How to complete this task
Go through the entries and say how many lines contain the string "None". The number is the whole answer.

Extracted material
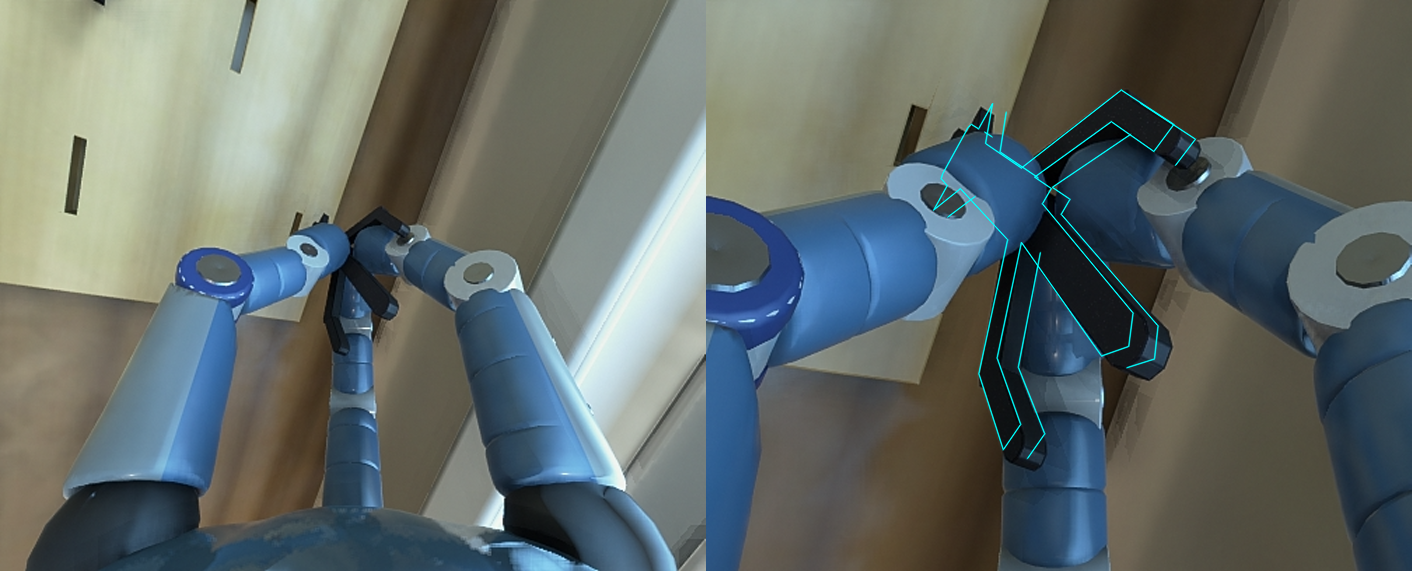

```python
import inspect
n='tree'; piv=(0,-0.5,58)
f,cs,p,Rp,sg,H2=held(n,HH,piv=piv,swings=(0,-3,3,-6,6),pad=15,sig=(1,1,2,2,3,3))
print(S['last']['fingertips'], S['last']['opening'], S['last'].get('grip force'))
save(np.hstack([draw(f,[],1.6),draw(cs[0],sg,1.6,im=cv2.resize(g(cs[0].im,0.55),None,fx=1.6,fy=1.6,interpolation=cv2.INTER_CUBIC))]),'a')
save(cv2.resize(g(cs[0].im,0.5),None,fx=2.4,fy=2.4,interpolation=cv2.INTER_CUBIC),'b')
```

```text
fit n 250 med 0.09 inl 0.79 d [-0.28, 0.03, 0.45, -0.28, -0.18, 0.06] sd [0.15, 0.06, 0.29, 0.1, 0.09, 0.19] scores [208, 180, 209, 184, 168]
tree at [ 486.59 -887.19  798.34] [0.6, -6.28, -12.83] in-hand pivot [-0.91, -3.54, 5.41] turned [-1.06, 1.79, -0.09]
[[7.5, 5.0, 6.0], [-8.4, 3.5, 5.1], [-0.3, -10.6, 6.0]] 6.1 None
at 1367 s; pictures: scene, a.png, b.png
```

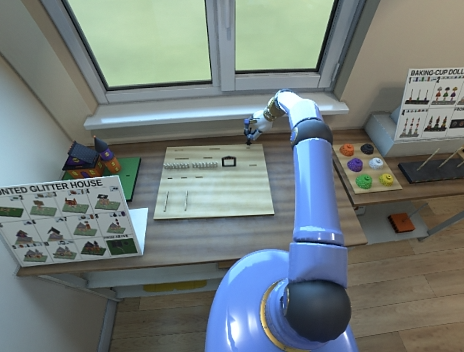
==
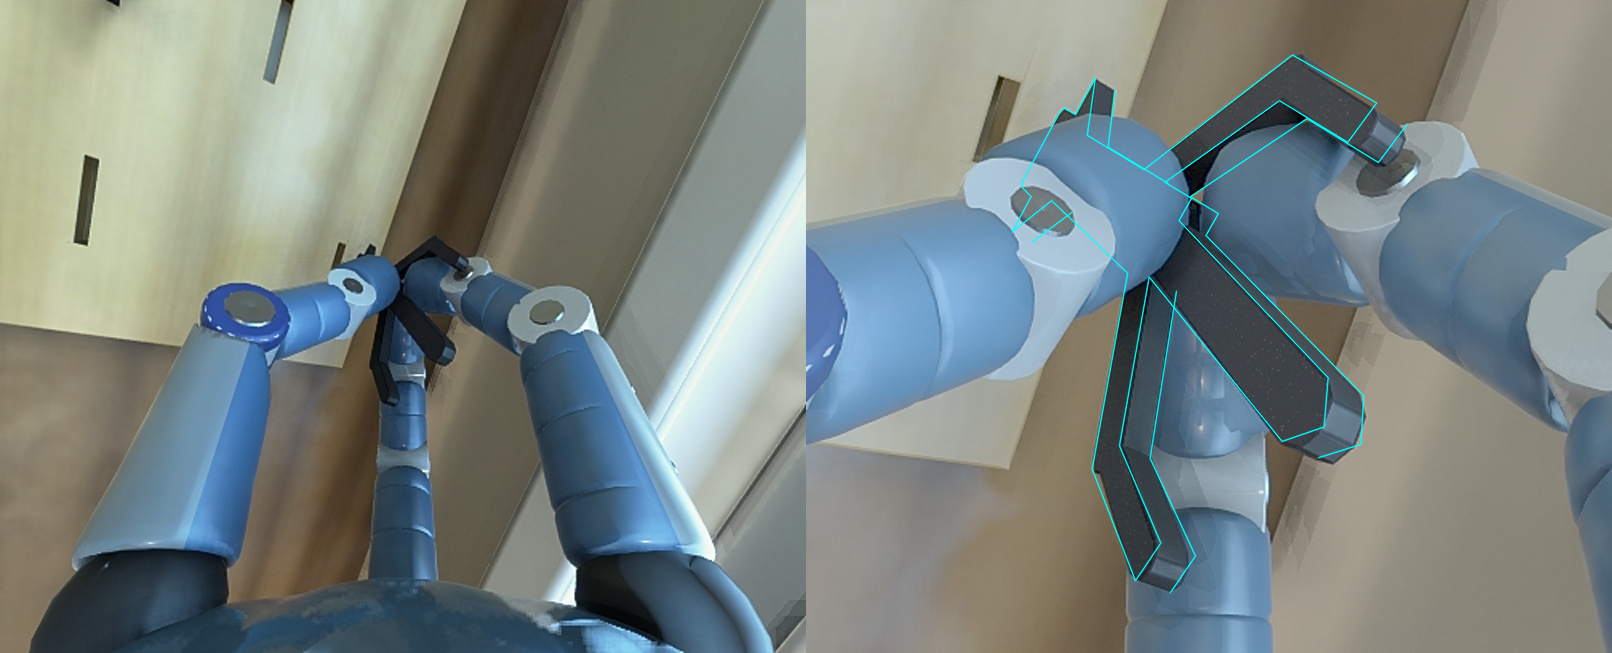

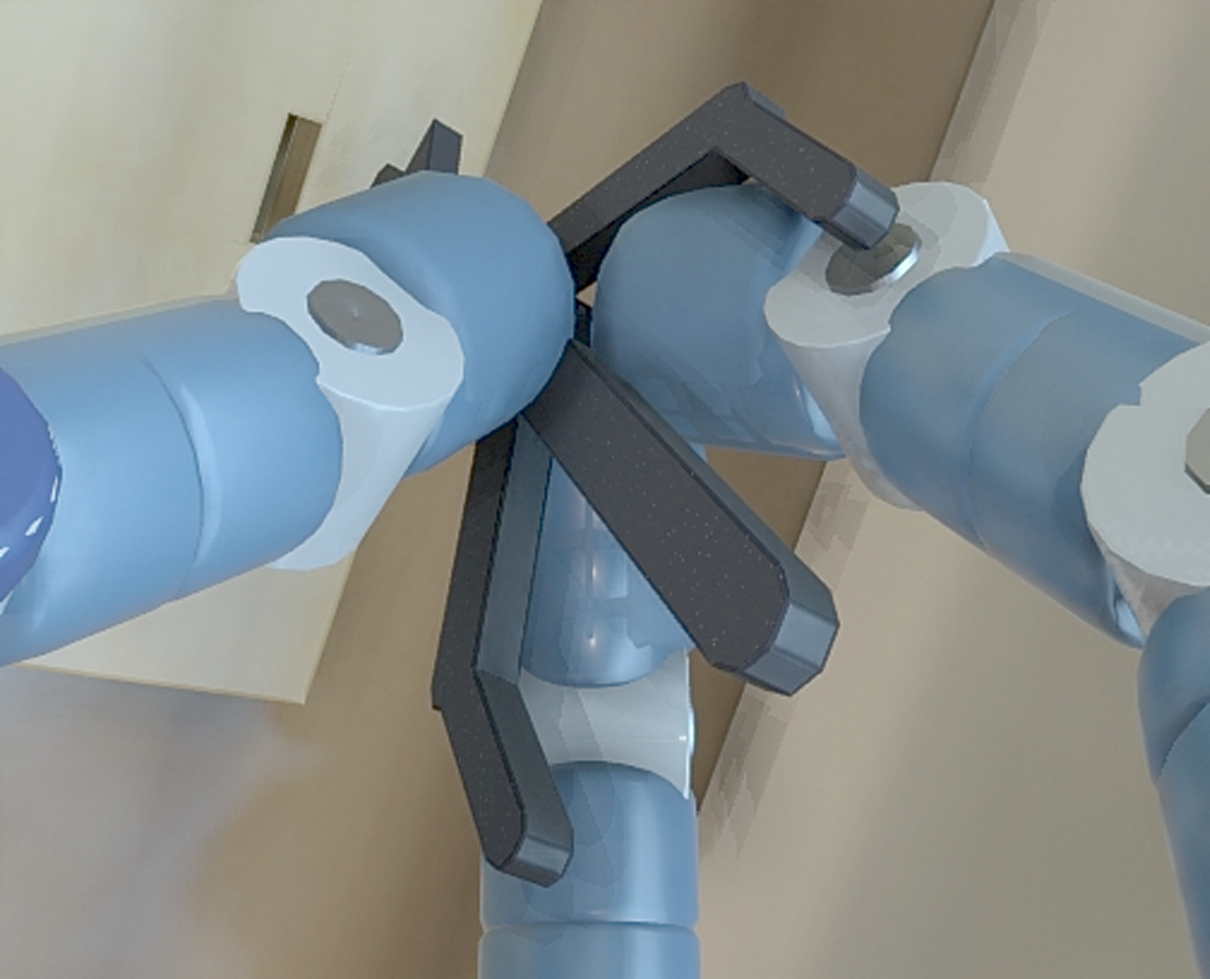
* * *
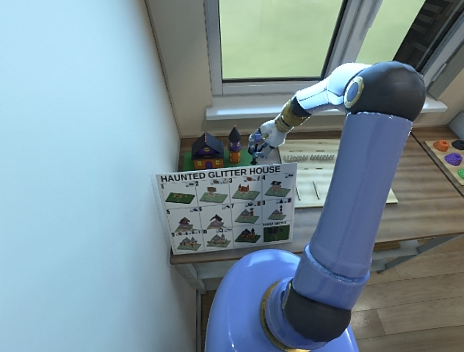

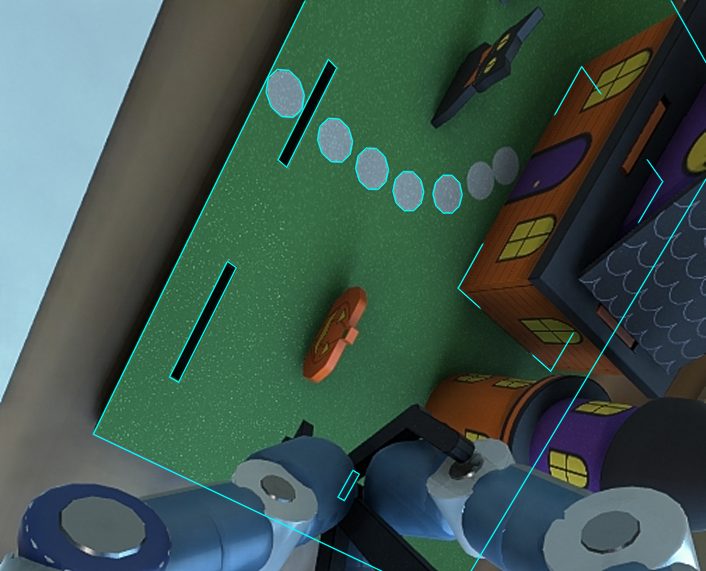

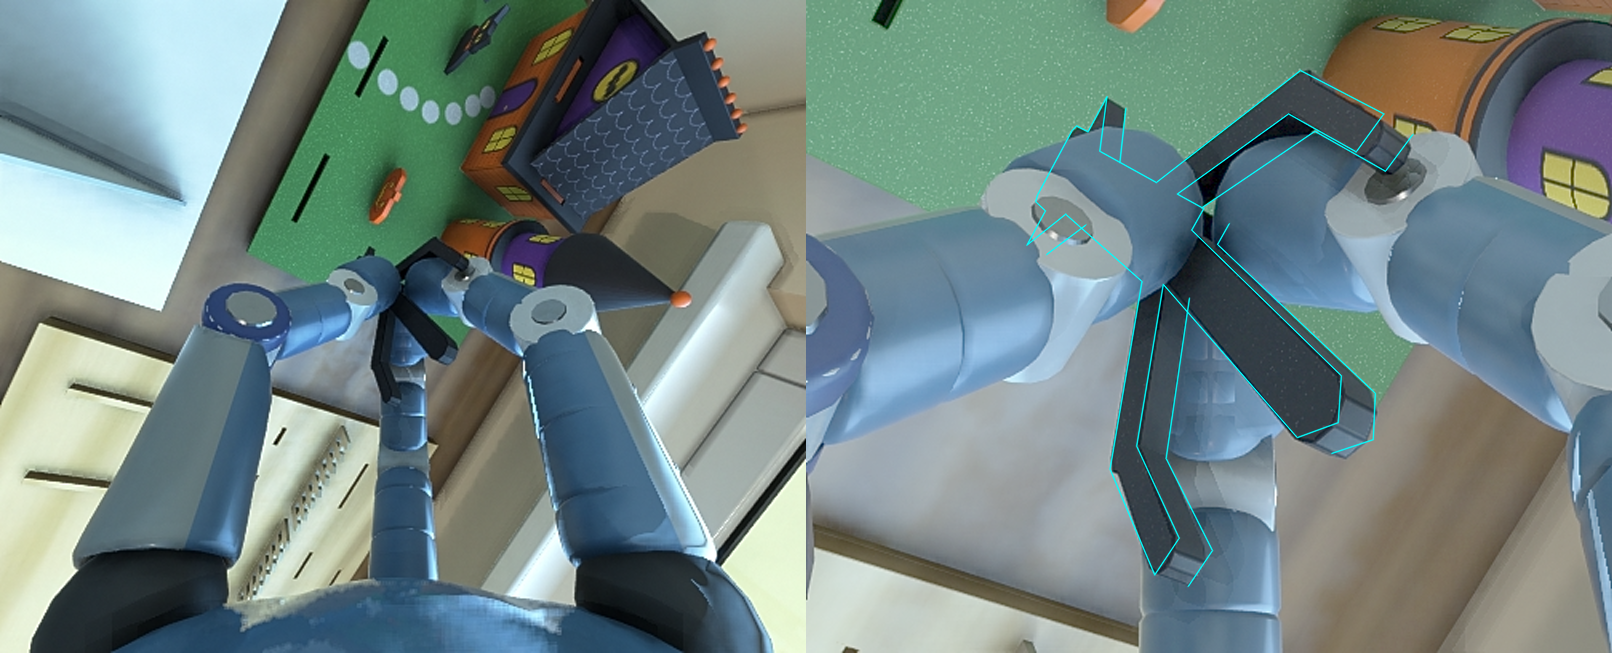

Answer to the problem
3